Throughout my time at Duke, my commitment to developing and improving my own pedagogy has taken me out of the standard seminar room. Much of my teaching has been enriched by my experiences working one-on-one with students. Having worked in Duke’s Thompson Writing Studio, I learned first-hand the value of providing students a non-evaluative space to work on their own writing. As a mentor to student-athletes, I have worked closely with students to help them develop the broader academic skills – time management, goal-setting, study habits – that often are deprioritized in individual classrooms but are just as essential to student success, and I’ve integrated some of those strategies into the planning of my own classes. My experience completing the Certificate of College Teaching has given me a framework for bringing together my varied pedagogic experiences and strengths into my classroom, which was further augmented by the opportunities provided by the program to observe the classrooms of colleagues in other departments. As a Fellow of Duke’s Preparing Future Faculty program, I worked closely with a peer mentor at NC State to broaden my own pedagogic questions: how are decisions about teaching brought up and out to the broader faculty level? How do departmental decisions affect the ability for individual teachers to be successful? How can effective interdisciplinary teaching engage students across majors, and what does it look like? What does teaching look like now, as budgets tighten and hybrid online models must be developed and revised rapidly in response to student needs?

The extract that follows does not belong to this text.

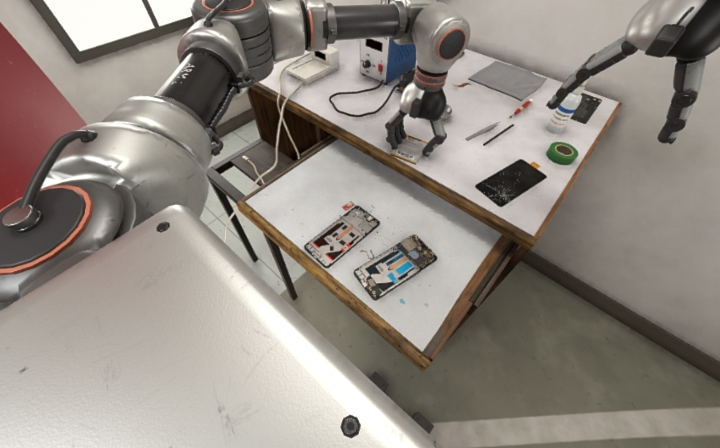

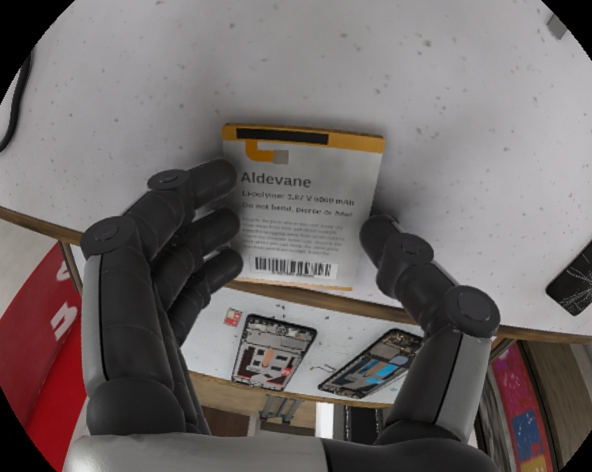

Each student brings their own perspective to everything we read and every moment of class; my students teach each other and learn from each other. They lead high-level discussions of texts in my field of the Contemporary Anglophone novel. They talk to each other and think with each other about what it meant to live in a world full of other people. They investigate how literature might shape our ideas of the world, and how they each might present and write their own ideas to one another. As one student put it, “the most important thing I learned from this class was how to find relationships between things that I normally would think have no connection,” and that this challenge was in fact “refreshing.” As I’ve said, students are the most important people in the classroom because at its core, teaching is a fundamentally ethical act, a collision between people that, when done right, results in all of the perspectives in the classroom – including my own – becoming more informed, more thoughtful, and more nuanced in what they know and how they know the world. I agree, I find that refreshing as well.